Die einen sagen, das Unternehmen sei ein Fass ohne Boden. Die anderen sagen, es sei unmöglich, den öffentlichen Personennahverkehr kostendeckend zu organisieren. Und was sagen die Mülheimer Bürger? Es darf ruhig noch etwas mehr kosten - wenn es gut ist. Das ergab das NRZ-Bürgernarometer.
Die einen nennen die Mülheimer Verkehrsbetriebe ein Fass ohne Boden, denn sie macht ein jährliches Defizit von fast 30 Millionen Euro, das von der Stadt gedeckt wird. Der mittelfristigen Finanzplanung der MVG nach zu urteilen, ändert sich daran auch bis 2017 nichts. Die anderen sagen, dass man den öffentlichen Personennahverkehr gar nicht kostendeckend organisieren kann und verweisen auf die sozialen und ökologischen Notwendigkeiten. Und was sagen, nach zwei Jahren hitzigster Debatte, die Bürger zu der Frage?
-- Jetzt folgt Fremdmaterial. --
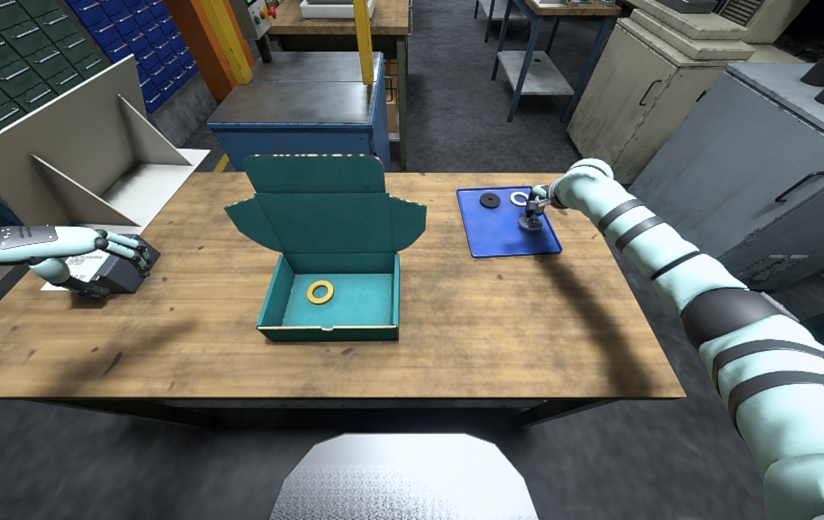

Sie sagen zu 49 Prozent: Ich bin bereit, den öffentlichen Nahverkehr noch stärker zu subventionieren. Immerhin 34 Prozent sind aber strikt dagegen. Das ergab eine repräsentattive Meinungsumfrage, die die NRZ als „Bürgerbarometer“ in Auftrag gegebn hat.
Die Bürgermeinung stößt auf eine starre Debatte in der Politik zwischen Befürwortern und Gegenern eines kostspieligen ÖPNV. Den Befürwortern werden stets die geringen Auslastungszahlen und die geringeren Subventionszahlungen in anderen Städten vorgehalten. Die Sparer, etwa die FDP, stellen dann die Systemfrage, denn Busse sind günstiger als Straßenbahnen, für die neben den teuren Wagen auch noch die Infrastruktur instand gesetzt werden muss. Man könne nicht Äpfel mit Birnen vergleichen, halten die Ökos dagegen.
Andere Städte, andere Bedingungen
In anderen Städten seien die Rahmenbedingungen auch andere, so dass dabei andere Kosten herauskämen. Auch das Ratshearing im Herbst, wo sich die Frontverläufe glichen, änderte daran nichts.
Die Umsatzerlöse betragen 54 Millionen Euro. Der Gesamtaufwand der MVG beträgt also 82 Millionen. Davon entfallen 27,4 Millionen auf Personalkosten, 42,4 Prozent auf betrieblichen Aufwand und 12,2 auf Finanzierungskosten.
Zauberwort „Liniennetzoptimierung“
Zwei Millionen Einsparungen sollte der Gutachter ermitteln, was unter dem Zauberwort „Liniennetzoptimierung“ lief und die Streckenführung einiger Linien und Haltepunkte zur Disposition stellte. Vor allem sollten Parallelverkehre vermieden werden. Im Dezember hatte die MVG nach einer ersten Bestellung von fünf Straßenbahnen weitere zehn baugleiche Bahnen bei Bombardier in Bautzen bestellt, die ab 2015 sukzessive ausgeliefert werden sollen.
Den selben Typ hat das Essener Schwesterunternehmen Evag bestellt. Ursprünglich hatte MVG-Geschäftsführer Klaus-Peter Wandelenus 20 neue Bahnen gefordert, um den gesamten Bestand der maroden und wartungsintensiven Bahnen auszutauschen. Zu teuer seien die Reparaturen für die oft über 30 Jahre alten Bahnen.
Bereits 11 Millionen strukturell eingespart
Bis 2017 stehen neben den 69,6 Millionen Euro, die in die Erneuerung des Fuhrparks investiert werden sollen, unter anderem 47,1 Millionen für die Sanierung des Gleisnetzes und der Oberleitungen sowie 9,6 Millionen in die Erneurungen von Aufzügen und Haltestellen. Die Gesamtsumme beträgt 153,2 Millionen. Von dieser Summe trägt das Land 35,7 Millionen.
Wandelenus betont immer wieder, dass seit 2006 in der Kostenstruktur durch die Kooperation mit den Verkehrbetrieben in Essen und Duisburg (Via) bereits 11 Millionen strukturell eingespart wurden. Darin seien 150 Stellen enthalten, die ganz überwiegend den Bereichen Werkstätten, Infrastruktur und Verwaltung zu zuzuordnen seien. Von einem Wasserkopf könne keine Rede sein. Und nach 2017 stehen weitere große Investitionen an, etwa die Sanierung der U18 nach Essen.
Zusammen haben die im Via-Verbund tätigen Betriebe 3400 Mitarbeiter, transportieren täglich rund 583 000 Fahrgäste und versorgen ein Gebiet mit 1,25 Millionen Einwohner.